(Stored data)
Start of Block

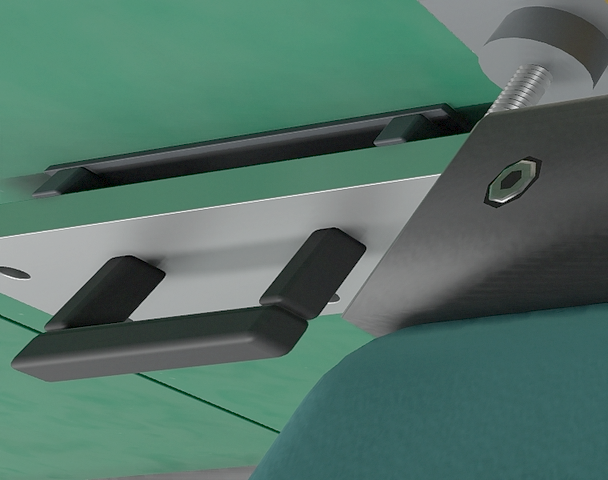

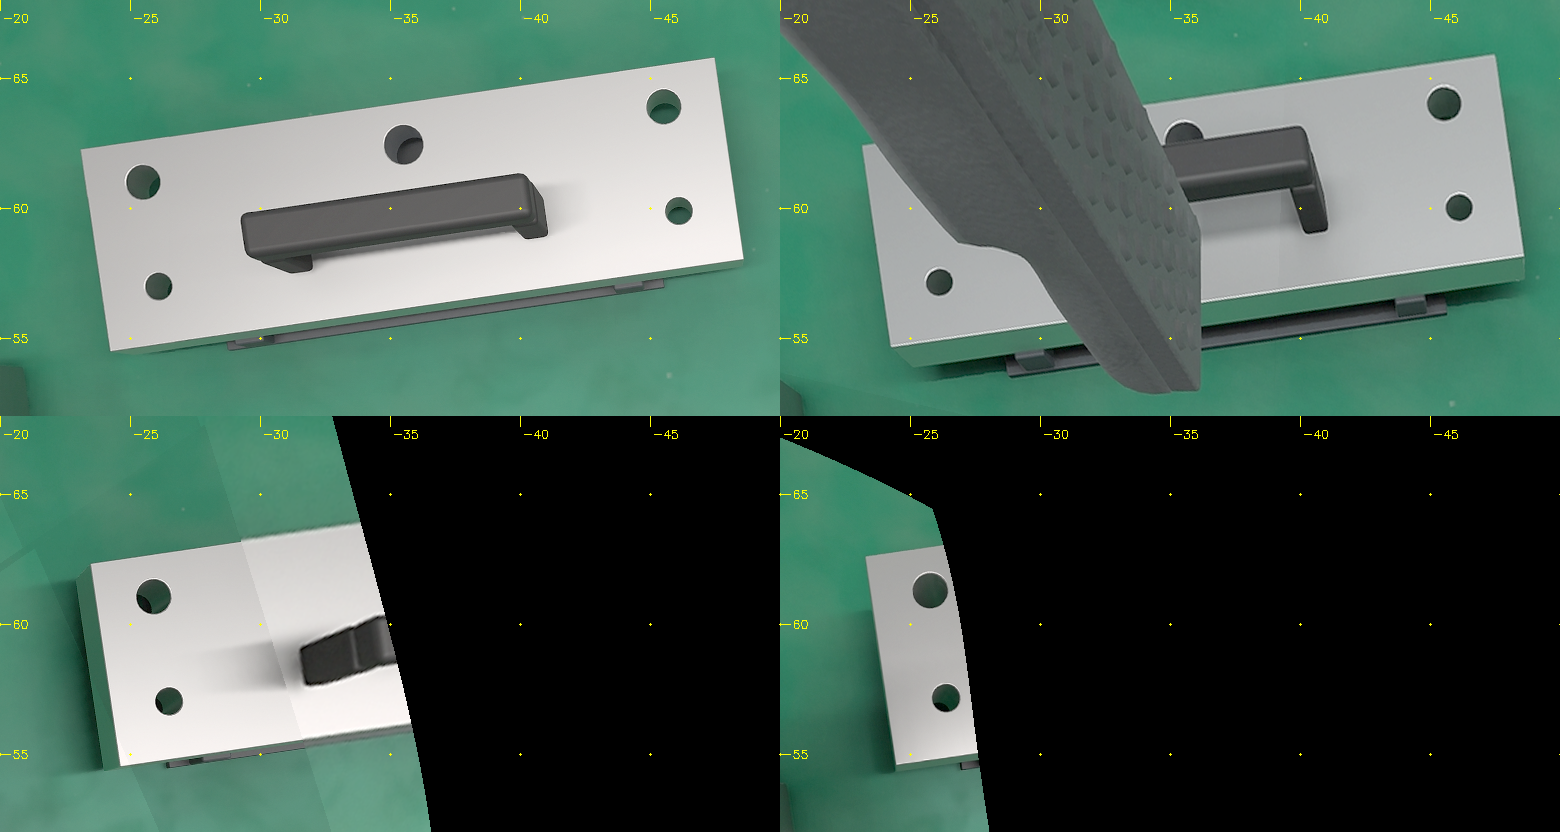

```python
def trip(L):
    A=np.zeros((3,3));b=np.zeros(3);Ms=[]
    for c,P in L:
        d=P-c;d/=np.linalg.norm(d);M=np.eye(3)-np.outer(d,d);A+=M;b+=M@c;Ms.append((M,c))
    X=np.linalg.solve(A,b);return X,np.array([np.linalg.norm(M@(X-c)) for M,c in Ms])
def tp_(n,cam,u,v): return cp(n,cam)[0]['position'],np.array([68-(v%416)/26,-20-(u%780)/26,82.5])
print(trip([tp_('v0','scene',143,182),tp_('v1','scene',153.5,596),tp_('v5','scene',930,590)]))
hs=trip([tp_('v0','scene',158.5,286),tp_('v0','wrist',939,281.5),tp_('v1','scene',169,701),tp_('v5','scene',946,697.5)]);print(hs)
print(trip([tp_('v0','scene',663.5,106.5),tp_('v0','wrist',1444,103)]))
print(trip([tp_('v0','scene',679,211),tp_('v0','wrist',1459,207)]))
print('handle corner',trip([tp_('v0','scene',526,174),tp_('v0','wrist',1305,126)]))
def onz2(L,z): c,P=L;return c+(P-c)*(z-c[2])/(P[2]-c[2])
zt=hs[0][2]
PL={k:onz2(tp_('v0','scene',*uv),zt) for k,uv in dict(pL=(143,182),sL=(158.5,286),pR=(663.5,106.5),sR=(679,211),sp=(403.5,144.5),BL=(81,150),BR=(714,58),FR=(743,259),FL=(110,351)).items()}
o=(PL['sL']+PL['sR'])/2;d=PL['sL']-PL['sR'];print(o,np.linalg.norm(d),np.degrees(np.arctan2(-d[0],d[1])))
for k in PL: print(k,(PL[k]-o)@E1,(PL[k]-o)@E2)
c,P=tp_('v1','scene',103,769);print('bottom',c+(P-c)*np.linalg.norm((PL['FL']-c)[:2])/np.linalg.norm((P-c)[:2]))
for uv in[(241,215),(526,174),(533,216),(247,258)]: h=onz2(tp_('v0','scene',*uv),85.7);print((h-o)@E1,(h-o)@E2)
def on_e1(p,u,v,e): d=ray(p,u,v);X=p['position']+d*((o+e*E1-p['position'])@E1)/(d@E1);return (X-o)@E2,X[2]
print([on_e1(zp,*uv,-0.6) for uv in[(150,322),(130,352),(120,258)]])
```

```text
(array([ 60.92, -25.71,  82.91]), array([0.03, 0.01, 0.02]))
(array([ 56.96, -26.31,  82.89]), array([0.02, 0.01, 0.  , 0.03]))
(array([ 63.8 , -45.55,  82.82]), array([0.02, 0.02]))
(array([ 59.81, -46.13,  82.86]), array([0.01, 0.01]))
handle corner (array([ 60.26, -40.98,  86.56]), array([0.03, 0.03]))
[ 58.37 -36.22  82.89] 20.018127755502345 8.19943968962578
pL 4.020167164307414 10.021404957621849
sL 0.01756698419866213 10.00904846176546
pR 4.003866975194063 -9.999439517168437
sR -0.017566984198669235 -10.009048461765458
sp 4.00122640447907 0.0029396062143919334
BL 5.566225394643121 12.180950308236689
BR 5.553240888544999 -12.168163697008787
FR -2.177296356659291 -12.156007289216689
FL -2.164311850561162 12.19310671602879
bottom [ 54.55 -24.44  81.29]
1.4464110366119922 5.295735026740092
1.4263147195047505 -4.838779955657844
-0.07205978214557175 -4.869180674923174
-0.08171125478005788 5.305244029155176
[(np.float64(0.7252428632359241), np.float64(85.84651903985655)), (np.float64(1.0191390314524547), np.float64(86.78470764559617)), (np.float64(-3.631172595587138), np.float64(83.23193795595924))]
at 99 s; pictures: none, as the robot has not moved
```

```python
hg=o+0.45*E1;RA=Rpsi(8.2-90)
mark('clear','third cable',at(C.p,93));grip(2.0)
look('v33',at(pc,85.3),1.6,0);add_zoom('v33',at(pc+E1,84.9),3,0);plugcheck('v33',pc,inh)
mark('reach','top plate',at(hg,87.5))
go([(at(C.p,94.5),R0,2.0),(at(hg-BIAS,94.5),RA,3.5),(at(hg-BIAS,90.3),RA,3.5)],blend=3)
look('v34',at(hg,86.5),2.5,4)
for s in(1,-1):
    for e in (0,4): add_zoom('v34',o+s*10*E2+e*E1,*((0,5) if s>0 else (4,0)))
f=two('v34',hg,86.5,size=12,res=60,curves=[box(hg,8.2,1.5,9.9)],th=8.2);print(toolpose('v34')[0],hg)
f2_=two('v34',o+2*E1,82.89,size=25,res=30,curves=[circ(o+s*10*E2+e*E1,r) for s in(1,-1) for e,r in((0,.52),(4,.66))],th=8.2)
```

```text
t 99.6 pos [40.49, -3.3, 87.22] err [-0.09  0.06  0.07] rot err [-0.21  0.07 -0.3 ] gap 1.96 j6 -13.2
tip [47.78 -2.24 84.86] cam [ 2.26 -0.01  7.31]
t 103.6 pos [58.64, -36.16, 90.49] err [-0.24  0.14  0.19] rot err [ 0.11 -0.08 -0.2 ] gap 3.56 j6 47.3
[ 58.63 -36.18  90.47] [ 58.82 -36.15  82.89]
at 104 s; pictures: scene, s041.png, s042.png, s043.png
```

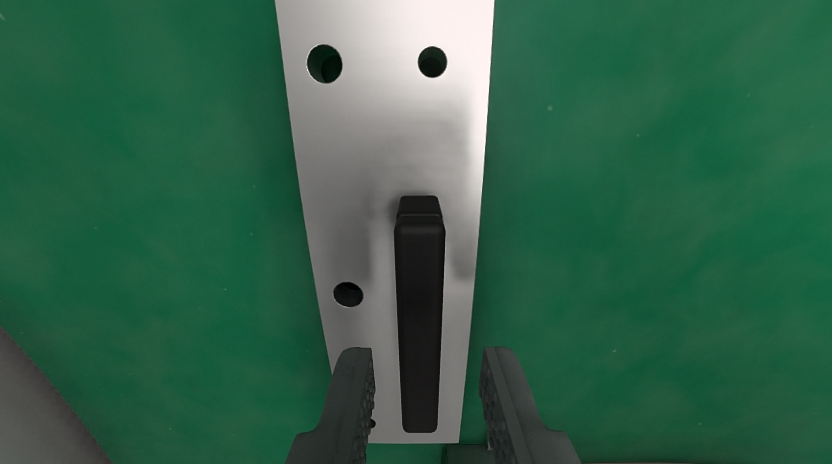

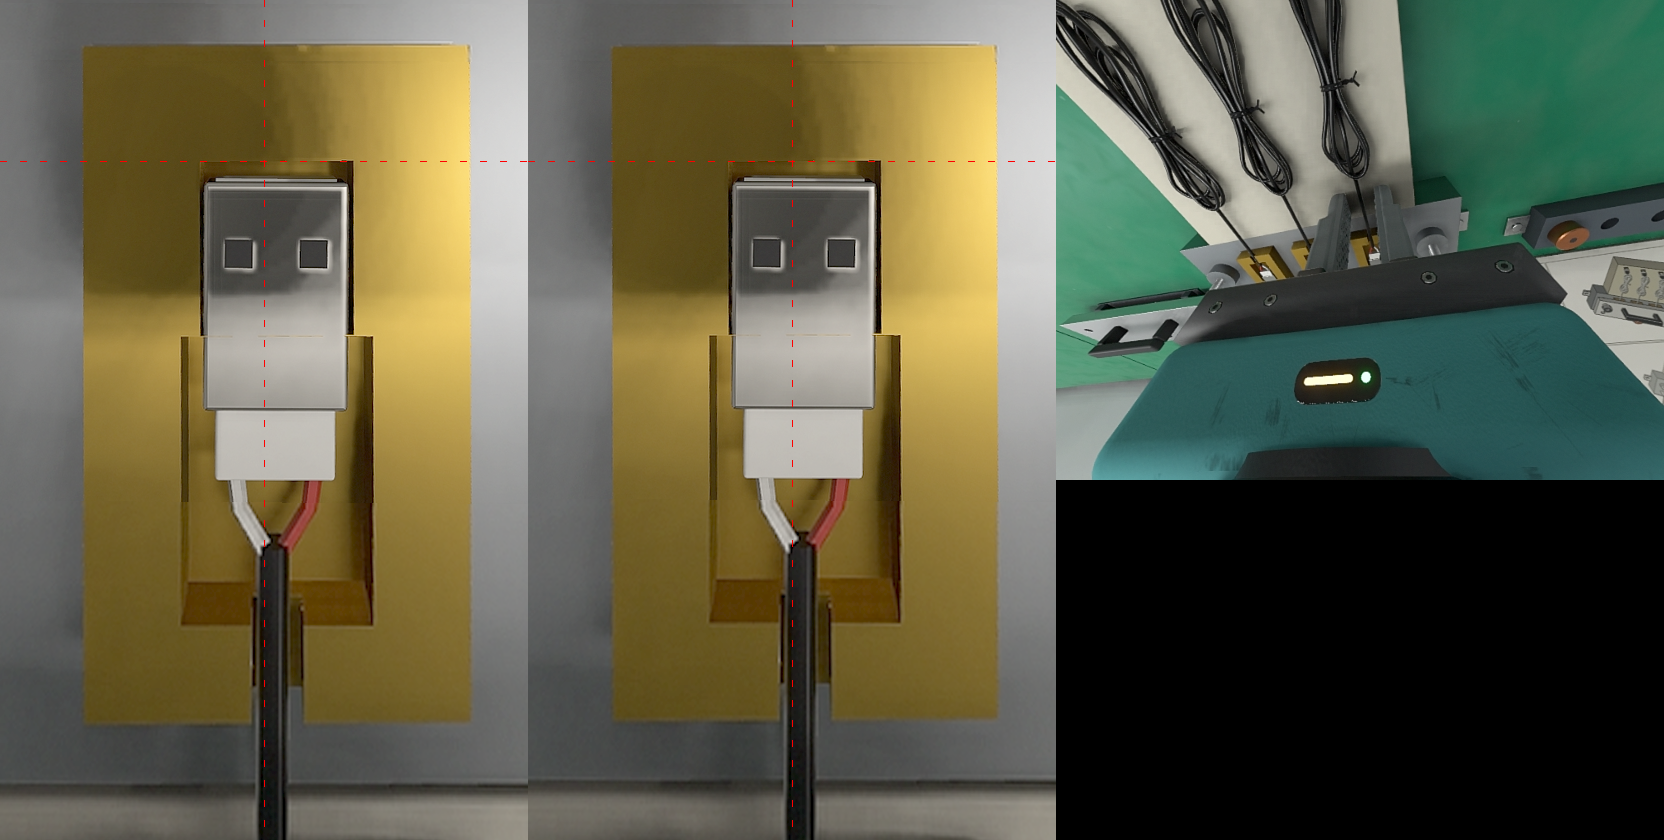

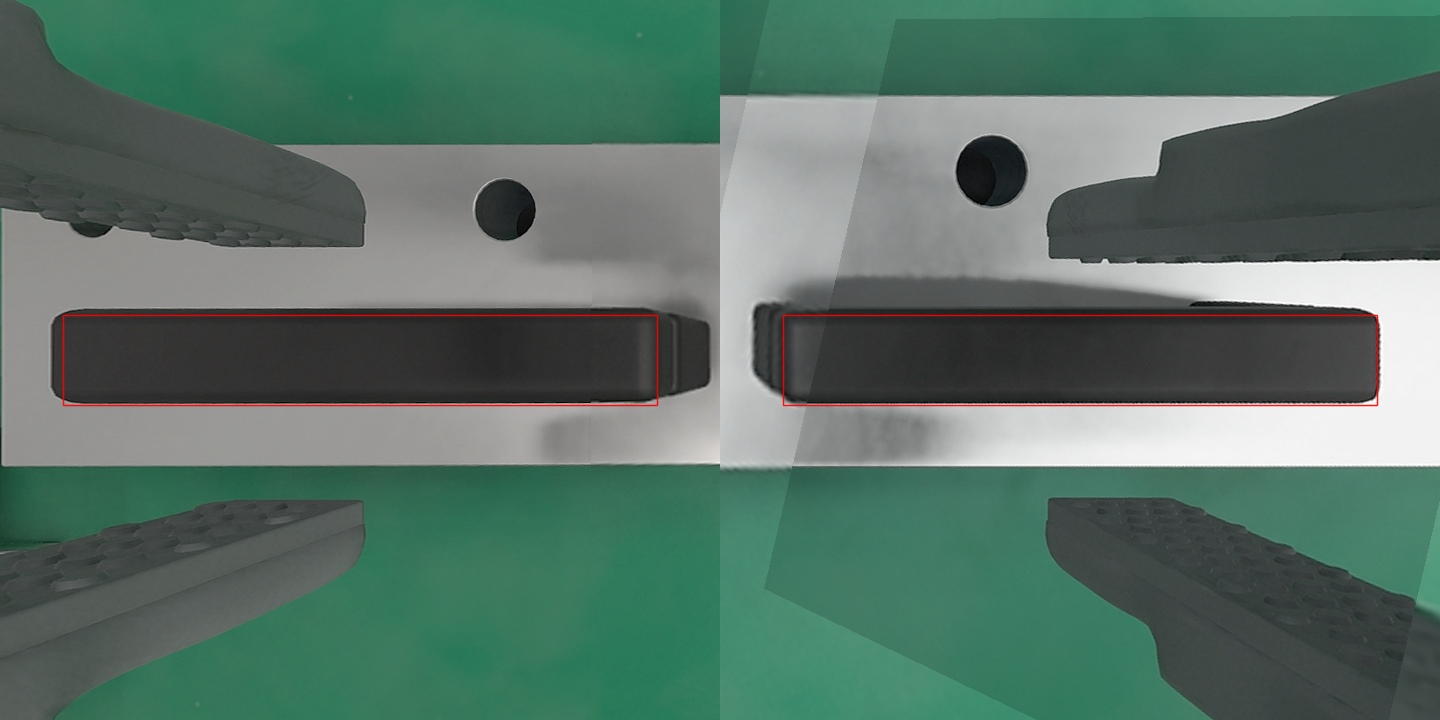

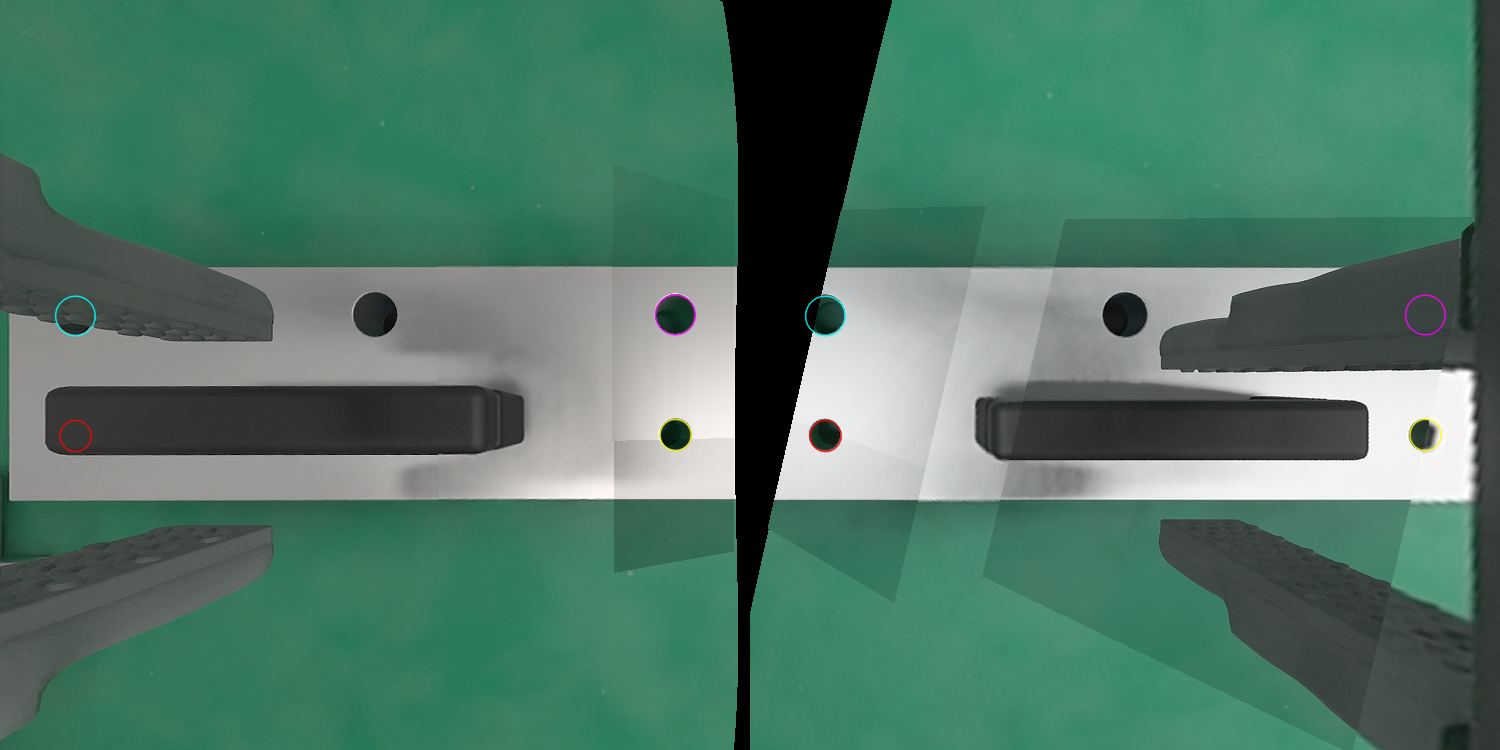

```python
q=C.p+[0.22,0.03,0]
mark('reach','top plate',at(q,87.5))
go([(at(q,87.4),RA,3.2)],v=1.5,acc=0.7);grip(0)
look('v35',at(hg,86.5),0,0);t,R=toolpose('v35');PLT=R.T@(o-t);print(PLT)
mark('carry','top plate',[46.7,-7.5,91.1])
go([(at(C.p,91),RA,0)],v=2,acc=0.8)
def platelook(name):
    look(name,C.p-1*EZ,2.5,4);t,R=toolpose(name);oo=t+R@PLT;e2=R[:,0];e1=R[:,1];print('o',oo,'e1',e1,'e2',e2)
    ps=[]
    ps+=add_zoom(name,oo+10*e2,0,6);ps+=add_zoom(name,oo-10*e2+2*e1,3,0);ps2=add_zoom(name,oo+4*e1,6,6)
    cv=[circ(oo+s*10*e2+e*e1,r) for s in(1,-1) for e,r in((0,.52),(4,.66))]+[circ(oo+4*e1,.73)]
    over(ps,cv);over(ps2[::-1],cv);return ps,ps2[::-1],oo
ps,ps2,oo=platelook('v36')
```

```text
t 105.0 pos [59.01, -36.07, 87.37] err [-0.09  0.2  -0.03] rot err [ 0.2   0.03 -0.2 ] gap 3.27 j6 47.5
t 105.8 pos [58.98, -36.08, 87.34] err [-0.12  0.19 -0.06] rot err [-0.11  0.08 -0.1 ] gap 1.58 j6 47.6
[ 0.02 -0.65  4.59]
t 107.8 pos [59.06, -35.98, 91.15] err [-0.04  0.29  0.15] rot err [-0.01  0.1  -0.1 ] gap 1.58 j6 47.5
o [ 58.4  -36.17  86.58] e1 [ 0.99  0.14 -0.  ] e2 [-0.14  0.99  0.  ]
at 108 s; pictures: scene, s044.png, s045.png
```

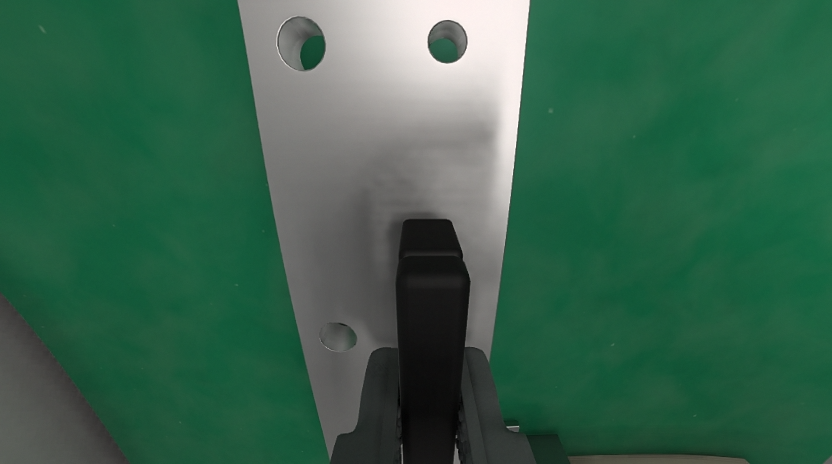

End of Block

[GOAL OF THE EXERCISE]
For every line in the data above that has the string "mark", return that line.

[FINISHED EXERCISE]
mark('clear','third cable',at(C.p,93));grip(2.0)
mark('reach','top plate',at(hg,87.5))
mark('reach','top plate',at(q,87.5))
mark('carry','top plate',[46.7,-7.5,91.1])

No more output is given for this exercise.